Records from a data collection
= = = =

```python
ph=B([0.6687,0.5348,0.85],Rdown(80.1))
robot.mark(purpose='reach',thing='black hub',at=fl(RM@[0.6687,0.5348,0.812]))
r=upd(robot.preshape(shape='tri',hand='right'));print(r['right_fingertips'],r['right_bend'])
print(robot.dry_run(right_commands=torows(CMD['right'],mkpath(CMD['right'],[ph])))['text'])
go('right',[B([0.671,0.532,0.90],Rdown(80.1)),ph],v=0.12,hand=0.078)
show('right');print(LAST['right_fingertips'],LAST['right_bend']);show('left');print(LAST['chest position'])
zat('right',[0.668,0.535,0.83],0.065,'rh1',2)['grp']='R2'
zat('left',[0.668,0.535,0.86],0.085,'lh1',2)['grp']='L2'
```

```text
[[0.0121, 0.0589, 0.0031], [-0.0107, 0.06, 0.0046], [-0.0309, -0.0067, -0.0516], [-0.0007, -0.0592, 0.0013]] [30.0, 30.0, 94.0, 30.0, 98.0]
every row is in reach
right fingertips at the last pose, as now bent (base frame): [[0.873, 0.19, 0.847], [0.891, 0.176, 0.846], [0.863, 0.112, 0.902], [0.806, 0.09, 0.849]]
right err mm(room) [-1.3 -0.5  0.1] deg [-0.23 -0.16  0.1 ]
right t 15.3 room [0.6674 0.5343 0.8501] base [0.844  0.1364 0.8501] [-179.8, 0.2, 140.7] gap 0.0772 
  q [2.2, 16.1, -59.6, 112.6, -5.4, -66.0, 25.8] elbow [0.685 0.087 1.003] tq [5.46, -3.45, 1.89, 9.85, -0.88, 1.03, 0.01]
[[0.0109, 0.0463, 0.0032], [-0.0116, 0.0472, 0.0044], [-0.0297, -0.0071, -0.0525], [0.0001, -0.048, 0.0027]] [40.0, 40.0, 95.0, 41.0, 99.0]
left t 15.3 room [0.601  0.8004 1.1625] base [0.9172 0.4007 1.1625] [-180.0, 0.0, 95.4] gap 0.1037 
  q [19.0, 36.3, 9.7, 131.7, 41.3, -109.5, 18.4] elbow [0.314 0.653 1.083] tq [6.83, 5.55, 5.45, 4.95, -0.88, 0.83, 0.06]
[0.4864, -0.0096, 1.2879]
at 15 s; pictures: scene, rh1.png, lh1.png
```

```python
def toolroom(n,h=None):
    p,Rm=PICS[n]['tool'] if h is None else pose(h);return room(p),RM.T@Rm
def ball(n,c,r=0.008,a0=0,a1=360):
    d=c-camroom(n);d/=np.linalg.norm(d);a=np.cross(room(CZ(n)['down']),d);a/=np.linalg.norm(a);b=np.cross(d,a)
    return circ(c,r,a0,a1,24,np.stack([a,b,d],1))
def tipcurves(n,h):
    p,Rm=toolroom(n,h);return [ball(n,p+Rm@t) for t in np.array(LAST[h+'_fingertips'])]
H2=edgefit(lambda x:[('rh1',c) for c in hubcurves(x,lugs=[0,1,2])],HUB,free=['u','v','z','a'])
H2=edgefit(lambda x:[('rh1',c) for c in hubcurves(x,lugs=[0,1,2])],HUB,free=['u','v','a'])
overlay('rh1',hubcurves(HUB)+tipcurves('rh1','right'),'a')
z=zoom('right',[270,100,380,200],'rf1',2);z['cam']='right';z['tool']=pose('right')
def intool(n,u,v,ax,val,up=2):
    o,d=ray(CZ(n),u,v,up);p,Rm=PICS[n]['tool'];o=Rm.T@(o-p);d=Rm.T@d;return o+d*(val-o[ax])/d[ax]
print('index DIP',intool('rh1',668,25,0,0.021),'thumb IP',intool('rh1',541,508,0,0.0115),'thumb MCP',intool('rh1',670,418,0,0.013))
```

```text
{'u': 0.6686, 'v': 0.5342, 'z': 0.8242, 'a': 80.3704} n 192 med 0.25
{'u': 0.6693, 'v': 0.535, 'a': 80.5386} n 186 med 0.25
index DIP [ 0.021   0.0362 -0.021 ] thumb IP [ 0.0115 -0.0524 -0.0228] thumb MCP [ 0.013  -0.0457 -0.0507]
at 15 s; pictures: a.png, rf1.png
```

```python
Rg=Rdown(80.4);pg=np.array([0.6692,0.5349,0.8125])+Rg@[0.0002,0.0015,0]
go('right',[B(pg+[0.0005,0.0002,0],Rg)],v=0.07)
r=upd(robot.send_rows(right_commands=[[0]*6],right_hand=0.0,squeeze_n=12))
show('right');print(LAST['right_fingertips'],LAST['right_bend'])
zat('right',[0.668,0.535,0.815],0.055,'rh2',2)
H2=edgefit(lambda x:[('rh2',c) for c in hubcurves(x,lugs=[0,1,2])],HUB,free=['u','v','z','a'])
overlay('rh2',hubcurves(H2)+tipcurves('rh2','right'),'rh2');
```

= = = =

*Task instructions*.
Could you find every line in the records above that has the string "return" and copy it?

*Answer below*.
    p,Rm=PICS[n]['tool'] if h is None else pose(h);return room(p),RM.T@Rm
    return circ(c,r,a0,a1,24,np.stack([a,b,d],1))
    p,Rm=toolroom(n,h);return [ball(n,p+Rm@t) for t in np.array(LAST[h+'_fingertips'])]
    o,d=ray(CZ(n),u,v,up);p,Rm=PICS[n]['tool'];o=Rm.T@(o-p);d=Rm.T@d;return o+d*(val-o[ax])/d[ax]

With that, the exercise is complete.